At least a few, e.g. resetting the oscillator after a full cycle.
With my trick the oscillator effectively resets itself, so there
is no need to do it manually.

	Best regards, Piotr

On Wednesday, September 27, 2017 at 2:25:05 AM UTC-4, rickman wrote:
> robert bristow-johnson wrote on 9/26/2017 10:35 PM:
...
> >
> > x (c_0 + c_1 x^2 + c_2 x^4) (5 Mults)
> 
> Maybe I'm missing something.  Maybe it's the odd symmetry.

yup.  the approximated function is sin(pi/2 x), for -1 <= x <= +1, which has odd symmetry.

>  Are you saying 
> you don't need to calculate terms for x^2 and x^4 times appropriate 
> coefficients?

yup.

>  What is the final expression you needed to calculate?  The 
> last line shown would produce
> 
> c_0 x + c_1 x^3 + c_2 x^5
> 

yup.  and we want c_0 + c_1 + c_2 = 1 

and we want c_0 + 3 c_1 + 5 c_2 = 0

with the last degree of freedom, you want to tweek, say, c_2, so that the 3rd harmonic and 5th harmonic have the same amplitude so as to minimize the maximum amplitude of a harmonic.  turns out to be about -70 dB from the first harmonic.

r b-j



> Isn't that right?  Or did you leave out the combining step that might produce
> 
> c_0 + c_0 x + c_1 x^2 + c_1 x^3 + c_2 x^4 + c_2 x^5
> 
> 
> >> Viewed the eclipse at Wintercrest Farms,
> >> on the centerline of totality since 1998
> >
> > i was on the Cerulean-Hopkinsville Road in Kentucky.  about 50 feet from the point of greatest eclipse.
> 
> The buildup was pretty cool and totality was awesome although short but the 
> denouement was rather vapid.  Maybe we didn't have enough eclipse dancers.
> 
> -- 
> 
> Rick C
> 
> Viewed the eclipse at Wintercrest Farms,
> on the centerline of totality since 1998

robert bristow-johnson wrote on 9/26/2017 10:35 PM:
> On Tuesday, September 26, 2017 at 6:20:17 PM UTC-4, rickman wrote:
>> robert bristow-johnson wrote on 9/26/2017 1:43 PM:
>>> On Tuesday, September 26, 2017 at 8:50:55 AM UTC-4, radam...@gmail.com wrote:
>>>> Agreed. Even though I've used this trick in the past, when processing power was really low, I haven't used it recently. Just use a standard interpolated sine lookup table and you'll sleep better at night, plus you can get quadrature by just offsetting the pointers modulo N.
>>>>
>>>
>>> it is the simplest and easiest method in the 99% of the cases where you have the memory for the LUT.
>>
>> The LUT is sized by the resolution required.  It works pretty well be using
>> half the required phase bits for the address on the LUT and the remaining
>> phase bits for the interpolation.
>
> well, that's how we normally do it.
>
>>  Unless you need a very high resolution
>> phase word, the LUT isn't so large for adequate values of "so large".
>
> i would think so.  this ASIC can do 64 voices and has a sampler built in (so it can do a sine-wave from the sampler), but it also has these little DSP blocks with 8 instructions, two inputs, one state, one output (which can also be a state) per block.  the instructions can simultaneously multiply, add, and do some other instruction like limit or rectify. but it didn't have a simple LUT.

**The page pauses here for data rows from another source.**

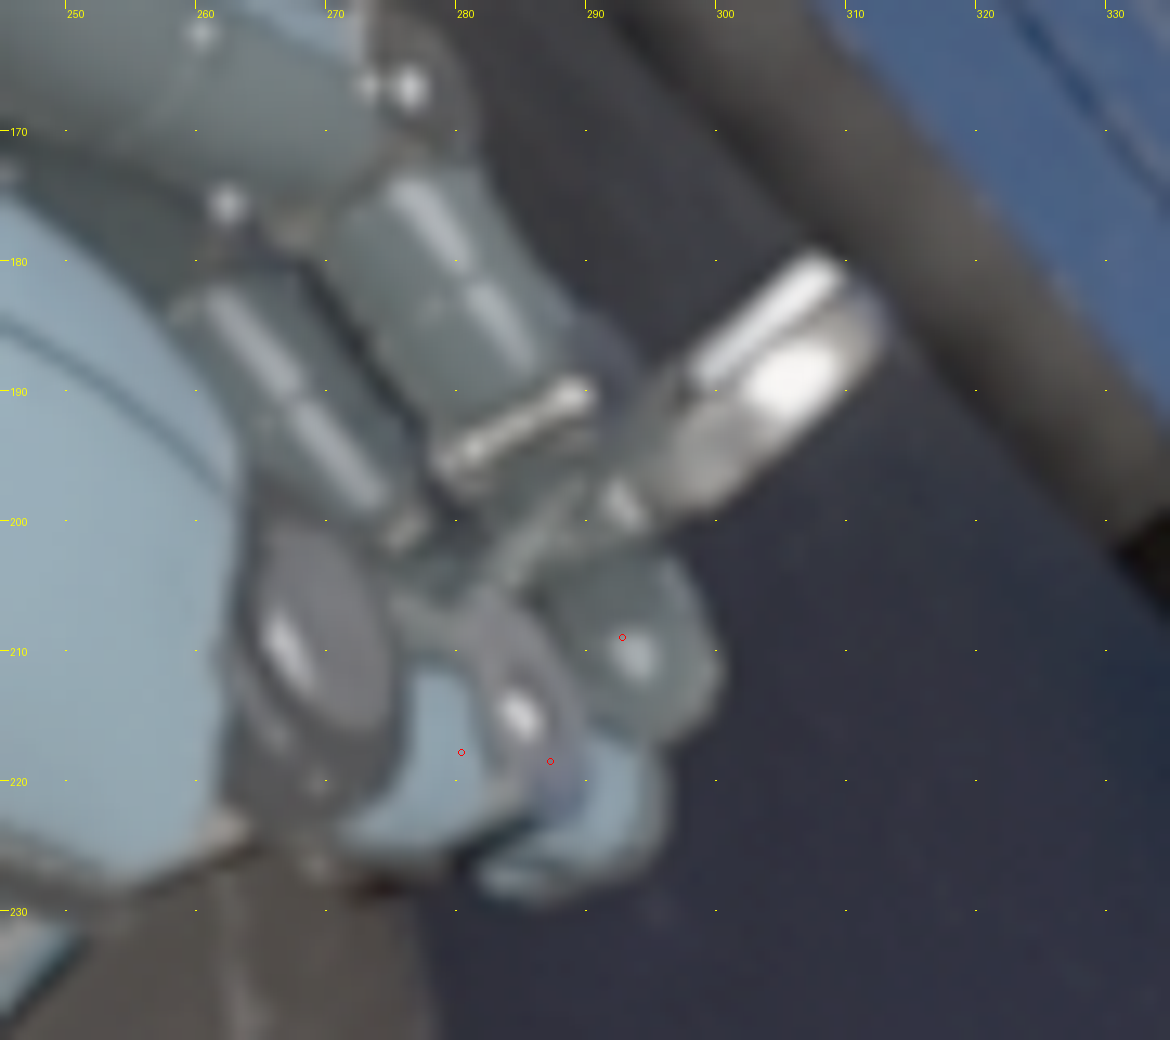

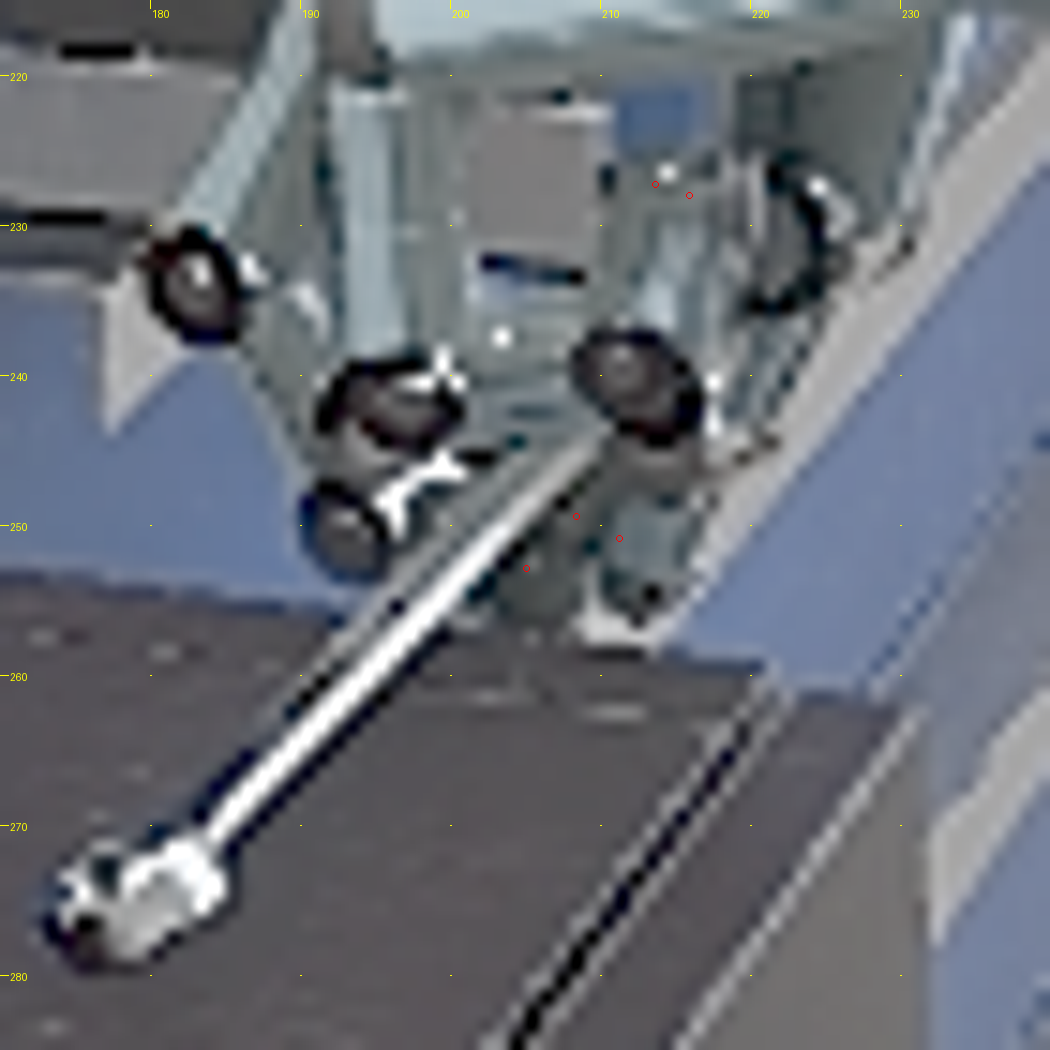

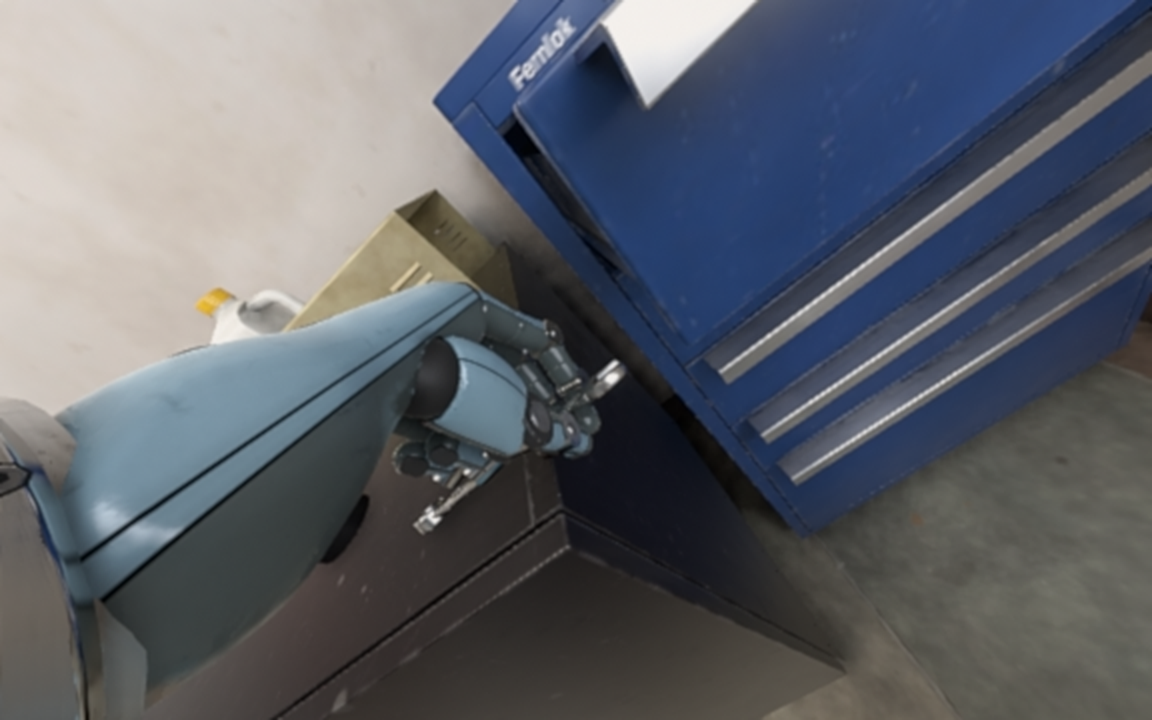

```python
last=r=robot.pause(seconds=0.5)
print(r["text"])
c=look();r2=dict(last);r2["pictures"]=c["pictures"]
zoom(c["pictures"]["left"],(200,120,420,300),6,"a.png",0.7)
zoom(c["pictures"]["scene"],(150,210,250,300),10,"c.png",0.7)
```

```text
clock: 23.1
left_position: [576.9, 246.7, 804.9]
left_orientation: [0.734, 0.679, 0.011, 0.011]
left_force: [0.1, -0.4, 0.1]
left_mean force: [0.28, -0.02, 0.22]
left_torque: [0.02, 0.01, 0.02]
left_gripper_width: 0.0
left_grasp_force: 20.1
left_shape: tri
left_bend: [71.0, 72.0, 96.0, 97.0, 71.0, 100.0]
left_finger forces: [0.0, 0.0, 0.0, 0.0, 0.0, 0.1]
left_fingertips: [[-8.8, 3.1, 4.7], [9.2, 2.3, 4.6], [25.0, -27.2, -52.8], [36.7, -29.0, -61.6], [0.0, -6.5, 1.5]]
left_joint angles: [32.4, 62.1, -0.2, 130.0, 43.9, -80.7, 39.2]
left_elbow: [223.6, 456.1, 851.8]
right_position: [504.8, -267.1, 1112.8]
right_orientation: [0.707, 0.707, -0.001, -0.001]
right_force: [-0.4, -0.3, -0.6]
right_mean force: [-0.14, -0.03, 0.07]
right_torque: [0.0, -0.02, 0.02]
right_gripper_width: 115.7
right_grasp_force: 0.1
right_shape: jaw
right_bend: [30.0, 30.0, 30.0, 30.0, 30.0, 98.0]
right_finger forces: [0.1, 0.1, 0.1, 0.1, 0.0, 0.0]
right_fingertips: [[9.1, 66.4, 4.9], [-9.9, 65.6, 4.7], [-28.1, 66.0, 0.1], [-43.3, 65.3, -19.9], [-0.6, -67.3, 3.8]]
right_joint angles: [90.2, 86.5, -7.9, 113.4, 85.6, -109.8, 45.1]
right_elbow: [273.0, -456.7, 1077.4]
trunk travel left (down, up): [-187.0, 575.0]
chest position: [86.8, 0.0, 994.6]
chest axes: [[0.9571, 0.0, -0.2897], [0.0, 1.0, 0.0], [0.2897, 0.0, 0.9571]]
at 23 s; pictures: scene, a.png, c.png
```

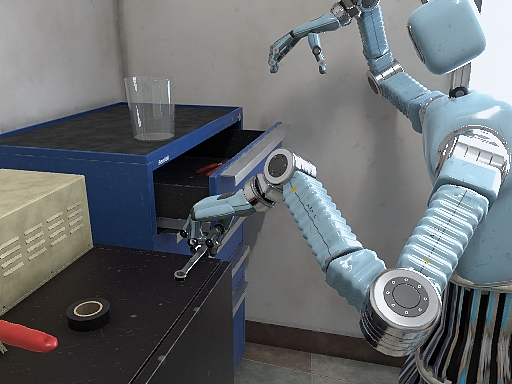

Specialized devices often are very good at the task they were designed for, 
but not so good at others.


>>> for a particular synthesizer for a particular synthesizer company in a particular town in Massachusetts i live in, i once did it by generating a simple sawtooth, turning that into a triangle, and running that through a 5th-order, odd-symmetry polynomial.
>>
>> Am I correct in thinking that is at least five multiplies?  Or is it 10?
>> Depending on your hardware and your sample rate that's a lot of computation.
>
> you start with "x".
>
> then you have x^2  (1 Mult)
>
> and you have x^4  (2 Mults)
>
> c_2 x^4   (3 Mults)
>
> c_1 x^2   (4 Mults)
>
> c_0 + c_1 x^2 + c_2 x^4   (addition)
>
> x (c_0 + c_1 x^2 + c_2 x^4) (5 Mults)

Maybe I'm missing something.  Maybe it's the odd symmetry.  Are you saying 
you don't need to calculate terms for x^2 and x^4 times appropriate 
coefficients?  What is the final expression you needed to calculate?  The 
last line shown would produce

c_0 x + c_1 x^3 + c_2 x^5

Isn't that right?  Or did you leave out the combining step that might produce

c_0 + c_0 x + c_1 x^2 + c_1 x^3 + c_2 x^4 + c_2 x^5


>> Viewed the eclipse at Wintercrest Farms,
>> on the centerline of totality since 1998
>
> i was on the Cerulean-Hopkinsville Road in Kentucky.  about 50 feet from the point of greatest eclipse.

The buildup was pretty cool and totality was awesome although short but the 
denouement was rather vapid.  Maybe we didn't have enough eclipse dancers.

-- 

Rick C

Viewed the eclipse at Wintercrest Farms,
on the centerline of totality since 1998